One day Comrade Kliwon asked Adinda, “How is Shodancho?”
“He’s practically insane because of all those communist ghosts.”
“I want to pay him a visit.”
“You should,” said Adinda. “Maybe it will be good for you.”
It was a warm afternoon, with a gentle wind blowing from the hills. He went on foot and a number of neighbors caught sight of him, stunned that the man had returned. Shodancho’s house was visible from his house, so it only took him a minute to reach the front door. Alamanda was the one who opened it and, just like the neighbors, she was flabbergasted.
“You are not a ghost, are you?” was what Alamanda asked.
“Well, I am a terrifying creature if you are afraid of living communists.”
“So you have come home.”
“They sent me home.”
“Come in.”
Comrade Kliwon sat on a chair in the front room while Alamanda went to bring him a drink. When she returned, Comrade Kliwon asked after Shodancho.
“He either went to some far-off corner of the city to shoot communist ghosts,” said Alamanda, “or he’s playing cards at the market.”
After that they didn’t say anything else.

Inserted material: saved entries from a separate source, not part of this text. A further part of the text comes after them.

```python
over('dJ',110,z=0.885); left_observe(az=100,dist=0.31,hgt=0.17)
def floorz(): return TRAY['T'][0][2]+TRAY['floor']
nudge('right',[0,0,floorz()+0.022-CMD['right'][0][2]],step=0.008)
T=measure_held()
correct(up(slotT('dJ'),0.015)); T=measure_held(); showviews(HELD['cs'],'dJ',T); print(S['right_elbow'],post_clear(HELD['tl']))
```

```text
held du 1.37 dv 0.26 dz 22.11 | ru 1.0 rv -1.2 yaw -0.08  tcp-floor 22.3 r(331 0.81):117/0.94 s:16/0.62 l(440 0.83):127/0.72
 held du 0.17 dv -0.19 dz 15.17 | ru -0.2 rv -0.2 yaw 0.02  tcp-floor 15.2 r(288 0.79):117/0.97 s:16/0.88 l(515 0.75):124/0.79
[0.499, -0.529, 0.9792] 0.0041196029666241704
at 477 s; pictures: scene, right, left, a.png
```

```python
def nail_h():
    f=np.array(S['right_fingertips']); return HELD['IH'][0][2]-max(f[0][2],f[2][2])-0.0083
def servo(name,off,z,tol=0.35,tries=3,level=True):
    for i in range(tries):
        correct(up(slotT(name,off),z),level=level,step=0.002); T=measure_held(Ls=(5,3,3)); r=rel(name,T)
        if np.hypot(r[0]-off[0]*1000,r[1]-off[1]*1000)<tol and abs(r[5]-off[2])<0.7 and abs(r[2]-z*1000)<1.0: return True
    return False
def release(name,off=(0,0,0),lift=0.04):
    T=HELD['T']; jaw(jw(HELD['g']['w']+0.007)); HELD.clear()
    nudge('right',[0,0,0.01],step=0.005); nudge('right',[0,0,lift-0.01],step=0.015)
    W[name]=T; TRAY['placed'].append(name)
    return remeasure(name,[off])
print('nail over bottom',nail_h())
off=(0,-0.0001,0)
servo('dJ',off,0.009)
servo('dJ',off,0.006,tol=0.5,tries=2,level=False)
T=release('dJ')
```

Comrade Kliwon wondered about Nurul Aini, but Alamanda was gazing at him so gently, with a look of pity or something else, and he wasn’t sure when or where, but he had seen that look before, and it made him forget all about the little girl. Maybe Ai had gone to play somewhere, or maybe she was at Rengganis the Beautiful’s house, but that didn’t matter now, all he wanted to do was gaze back into the eyes of the woman before him, eyes that he had come to know so well so many years ago.